The downtrend continued in the markets and a long-term bear market now appears to be odds-on.
The global scenario remains volatile. China continues to look like a source of weakness.
The US Federal Reserve could perhaps, stem the tide, by making dovish noises at its policy meet next week.
But there doesn't seem to be an immediate, obvious upside apart from short-covering.
The foreign institutional investors (FIIs) sold heavily through August and also sold through the first week of September.
The rupee is under pressure. The Nifty, the Sensex and other indices are all trading well below their respective 200-Day Moving Averages (200-DMAs).
Volumes have been high, which is a dangerous signal when combined with falling prices.
Declines also outnumbered advances.
The Nifty-Sensex have recorded successive 52-week lows through the last week.
The current low is Nifty 7,545 and the long-term trend is now almost certainly negative, with a pattern of lower lows and the index trading below its own 200-DMA for more than two weeks. Volatility expectations remain high. So, do option premiums in September .
The intermediate trend seems negative as well and so does the short-term trend.

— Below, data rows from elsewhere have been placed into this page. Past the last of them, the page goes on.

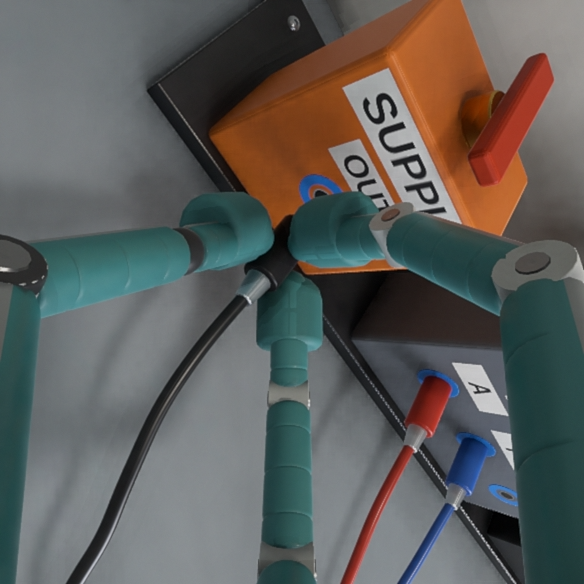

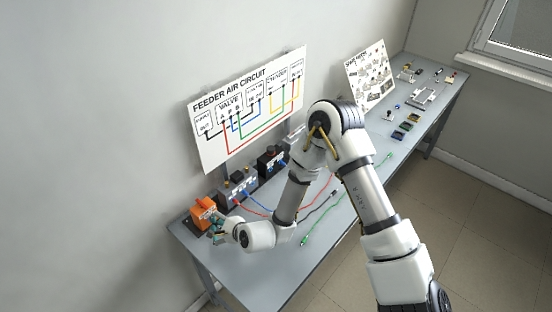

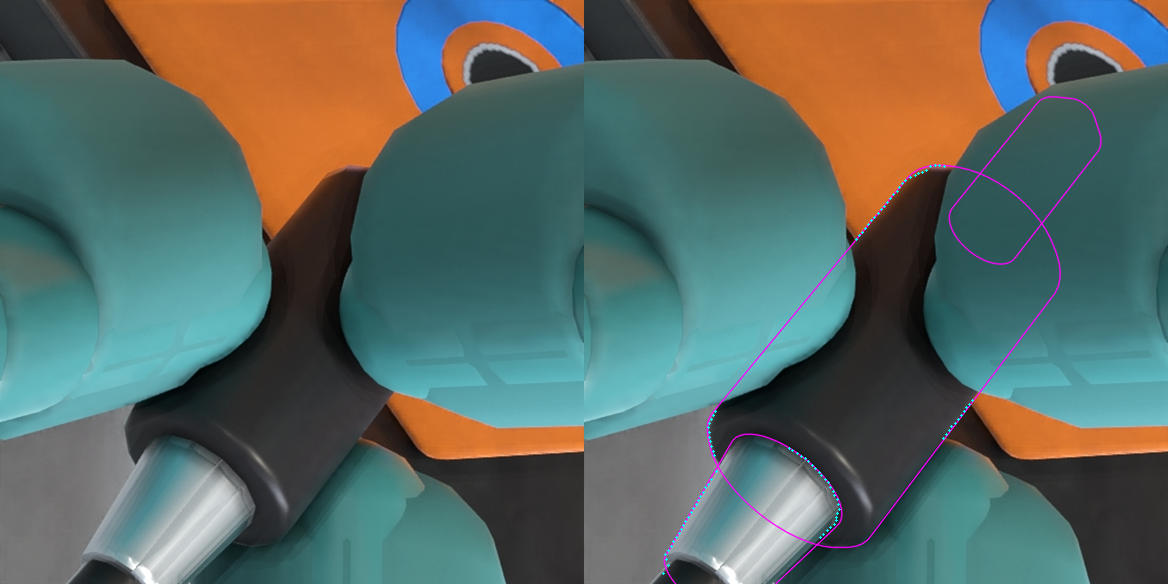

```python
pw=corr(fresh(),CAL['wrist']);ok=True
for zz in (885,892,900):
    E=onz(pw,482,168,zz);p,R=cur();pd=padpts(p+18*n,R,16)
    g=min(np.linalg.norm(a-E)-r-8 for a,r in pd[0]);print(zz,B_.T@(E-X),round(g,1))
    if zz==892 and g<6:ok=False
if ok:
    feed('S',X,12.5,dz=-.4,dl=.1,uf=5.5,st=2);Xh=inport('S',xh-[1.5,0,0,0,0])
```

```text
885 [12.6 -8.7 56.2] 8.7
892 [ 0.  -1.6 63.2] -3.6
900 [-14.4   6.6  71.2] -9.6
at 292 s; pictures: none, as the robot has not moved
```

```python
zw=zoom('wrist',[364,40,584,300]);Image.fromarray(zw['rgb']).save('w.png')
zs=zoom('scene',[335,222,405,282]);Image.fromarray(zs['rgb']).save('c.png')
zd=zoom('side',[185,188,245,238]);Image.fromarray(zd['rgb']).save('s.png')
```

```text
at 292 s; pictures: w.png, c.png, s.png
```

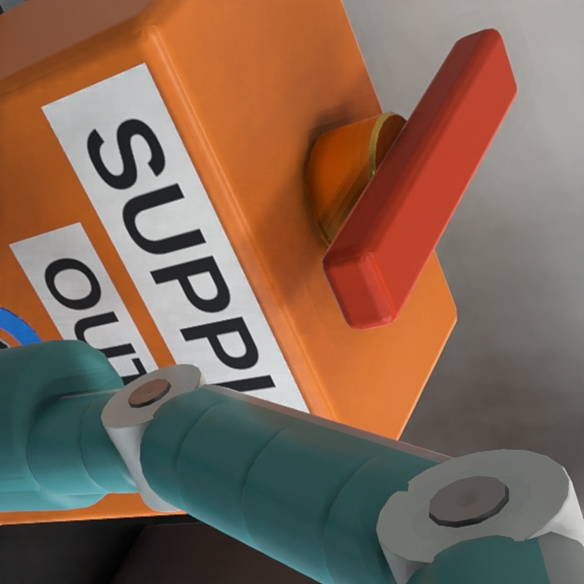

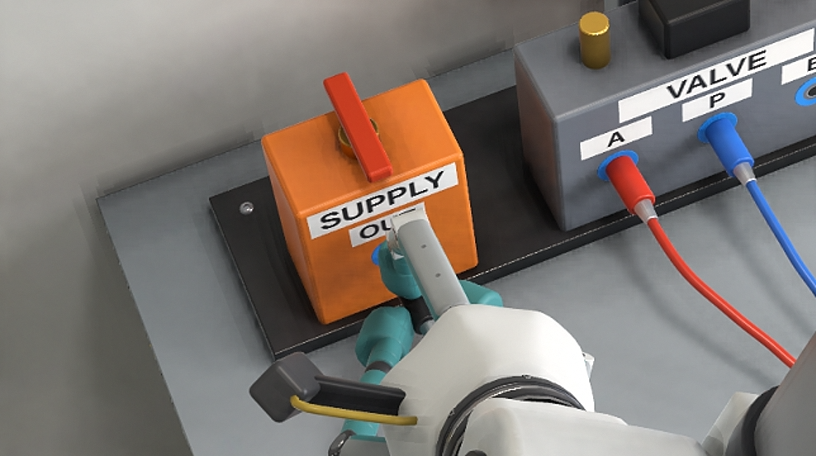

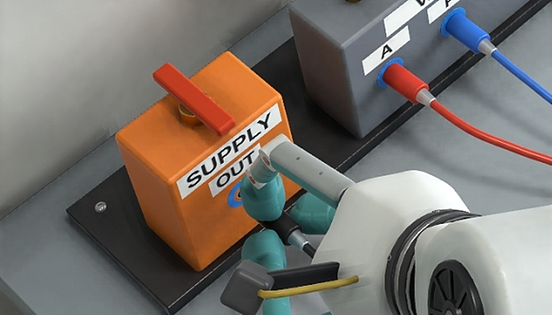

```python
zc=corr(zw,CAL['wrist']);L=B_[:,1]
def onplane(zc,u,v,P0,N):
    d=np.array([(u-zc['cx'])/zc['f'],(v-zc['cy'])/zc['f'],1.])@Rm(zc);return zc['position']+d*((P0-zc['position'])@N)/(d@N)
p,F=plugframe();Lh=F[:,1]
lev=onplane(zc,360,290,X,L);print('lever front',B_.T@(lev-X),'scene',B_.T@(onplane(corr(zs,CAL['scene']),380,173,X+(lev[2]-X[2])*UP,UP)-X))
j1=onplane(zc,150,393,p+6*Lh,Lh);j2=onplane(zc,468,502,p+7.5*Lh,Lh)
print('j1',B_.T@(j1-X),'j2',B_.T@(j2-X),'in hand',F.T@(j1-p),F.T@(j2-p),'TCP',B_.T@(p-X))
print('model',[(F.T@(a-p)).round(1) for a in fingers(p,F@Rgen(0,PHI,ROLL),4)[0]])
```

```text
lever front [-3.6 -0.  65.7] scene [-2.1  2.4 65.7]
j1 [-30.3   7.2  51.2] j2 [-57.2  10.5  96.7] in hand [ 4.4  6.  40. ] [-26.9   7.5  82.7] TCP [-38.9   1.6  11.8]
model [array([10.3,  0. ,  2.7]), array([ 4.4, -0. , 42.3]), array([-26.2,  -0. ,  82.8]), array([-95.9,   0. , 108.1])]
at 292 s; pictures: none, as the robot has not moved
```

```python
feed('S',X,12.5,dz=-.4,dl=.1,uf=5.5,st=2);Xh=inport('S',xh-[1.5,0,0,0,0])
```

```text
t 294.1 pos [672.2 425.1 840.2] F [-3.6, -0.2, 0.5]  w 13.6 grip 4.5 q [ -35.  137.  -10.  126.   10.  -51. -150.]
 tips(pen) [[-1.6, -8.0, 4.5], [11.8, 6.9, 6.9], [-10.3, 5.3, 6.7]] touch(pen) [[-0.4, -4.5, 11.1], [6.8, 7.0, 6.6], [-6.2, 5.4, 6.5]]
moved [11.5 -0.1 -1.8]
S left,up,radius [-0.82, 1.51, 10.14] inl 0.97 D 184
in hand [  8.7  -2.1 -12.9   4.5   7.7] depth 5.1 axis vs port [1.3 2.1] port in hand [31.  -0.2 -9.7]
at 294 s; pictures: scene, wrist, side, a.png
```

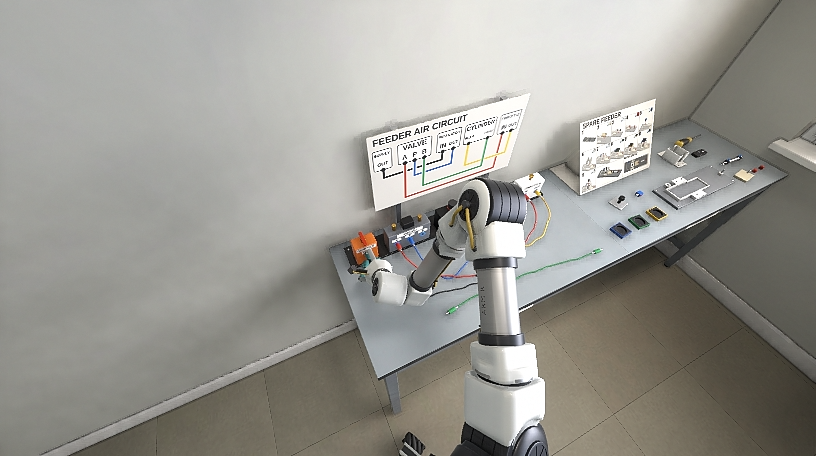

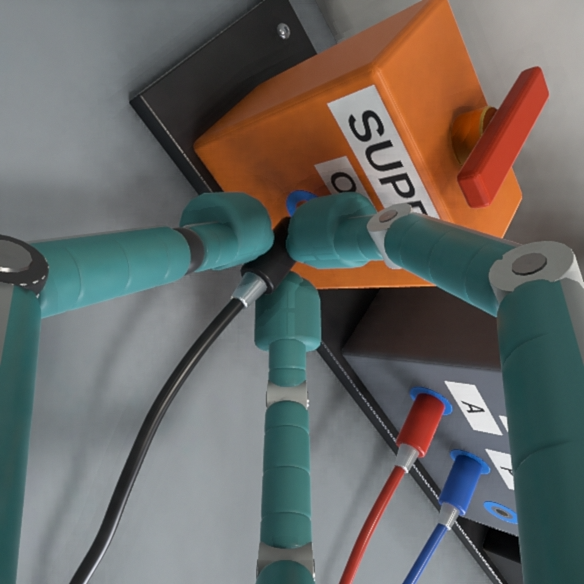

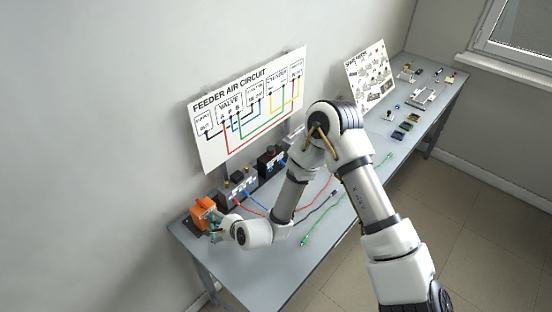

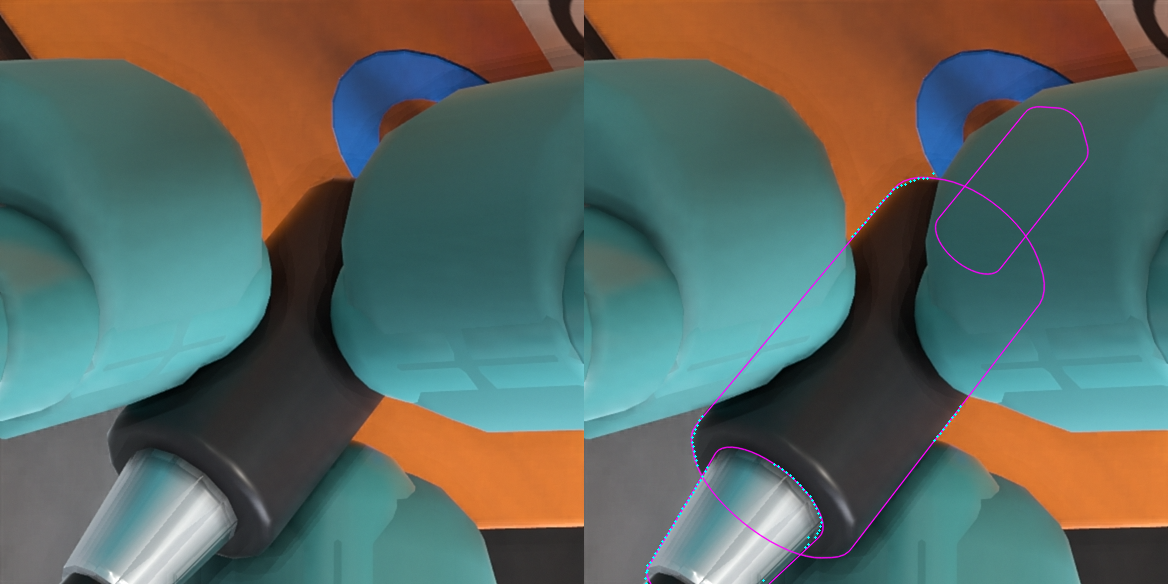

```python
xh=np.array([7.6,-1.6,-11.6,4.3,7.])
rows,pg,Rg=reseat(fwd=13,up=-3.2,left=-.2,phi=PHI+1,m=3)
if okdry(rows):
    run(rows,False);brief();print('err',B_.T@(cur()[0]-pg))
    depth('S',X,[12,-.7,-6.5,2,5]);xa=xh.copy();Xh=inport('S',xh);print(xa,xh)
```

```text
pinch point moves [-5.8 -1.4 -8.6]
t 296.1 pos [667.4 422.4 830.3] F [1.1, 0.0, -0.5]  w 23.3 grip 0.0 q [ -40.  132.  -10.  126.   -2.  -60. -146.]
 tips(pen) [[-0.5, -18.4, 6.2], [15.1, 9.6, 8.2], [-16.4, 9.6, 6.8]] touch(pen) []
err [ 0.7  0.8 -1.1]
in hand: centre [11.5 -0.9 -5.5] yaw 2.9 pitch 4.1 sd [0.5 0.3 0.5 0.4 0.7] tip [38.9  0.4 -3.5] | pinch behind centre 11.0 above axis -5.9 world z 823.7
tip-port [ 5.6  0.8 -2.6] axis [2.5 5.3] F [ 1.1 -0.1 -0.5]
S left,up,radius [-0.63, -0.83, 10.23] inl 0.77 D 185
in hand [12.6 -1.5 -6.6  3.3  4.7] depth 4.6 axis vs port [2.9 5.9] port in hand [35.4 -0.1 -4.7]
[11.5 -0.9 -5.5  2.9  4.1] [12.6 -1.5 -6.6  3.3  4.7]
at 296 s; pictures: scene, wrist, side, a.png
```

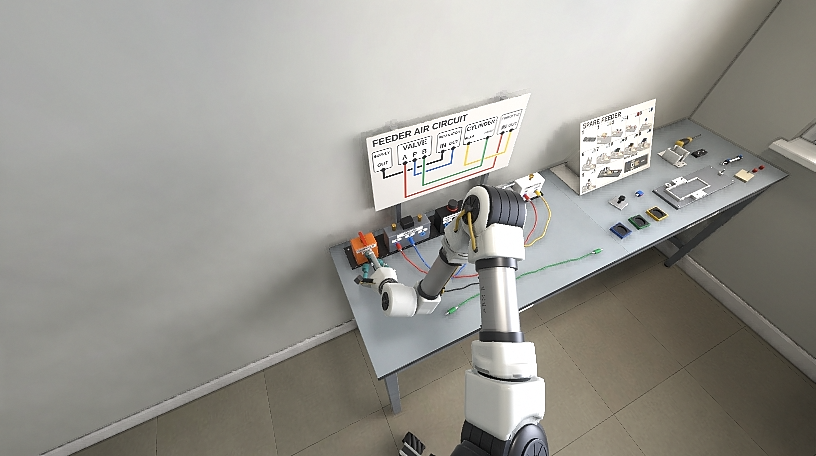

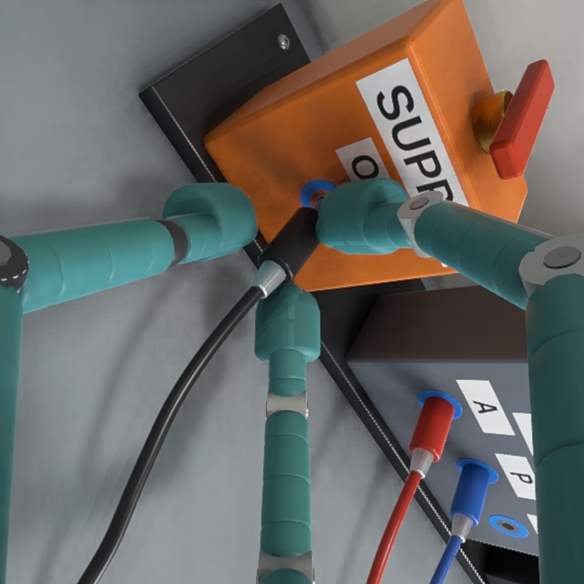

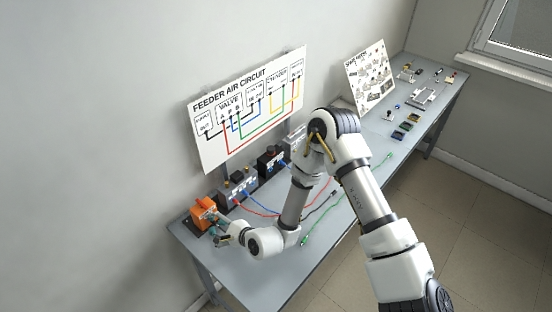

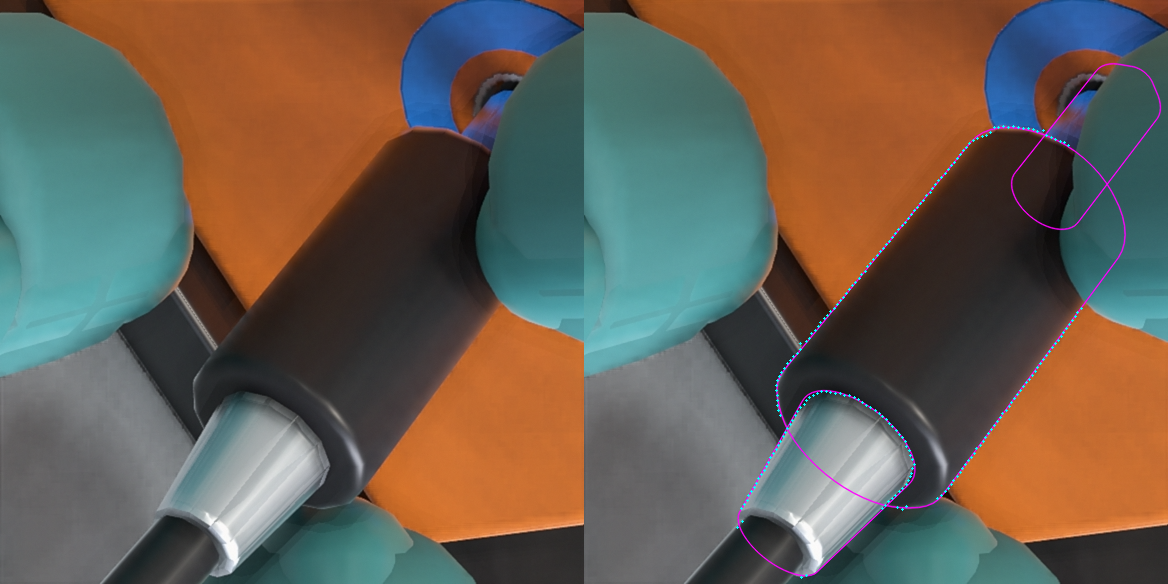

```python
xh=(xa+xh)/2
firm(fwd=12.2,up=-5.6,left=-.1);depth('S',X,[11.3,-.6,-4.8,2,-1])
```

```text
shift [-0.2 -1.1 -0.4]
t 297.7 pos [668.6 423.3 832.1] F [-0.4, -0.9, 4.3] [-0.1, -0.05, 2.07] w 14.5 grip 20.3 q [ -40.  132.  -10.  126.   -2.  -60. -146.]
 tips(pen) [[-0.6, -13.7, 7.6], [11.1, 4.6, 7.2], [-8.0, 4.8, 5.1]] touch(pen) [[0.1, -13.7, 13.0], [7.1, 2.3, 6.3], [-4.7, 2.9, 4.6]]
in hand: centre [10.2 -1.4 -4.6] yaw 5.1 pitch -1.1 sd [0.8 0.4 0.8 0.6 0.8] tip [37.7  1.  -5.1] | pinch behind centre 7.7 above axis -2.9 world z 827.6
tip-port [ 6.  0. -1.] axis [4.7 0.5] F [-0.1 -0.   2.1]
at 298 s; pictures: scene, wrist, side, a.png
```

To signal an immediate trend reversal, the next peak would ideally move above the 200-DMA (at about 8,250 for an exponential average).
The next trough would have to stay above 7,545.
Long-term trend has turned negative Given the 40-month length of the previous bull market, the bear market could also last a long time.
In terms of retraction calculations, there is a Fibonacci retracement level at around Nifty 7,400, which would be a 37 per cent correction of the prior bull market run from a low of 4,531 (December 2011) to a high of 9,119 (March 2015).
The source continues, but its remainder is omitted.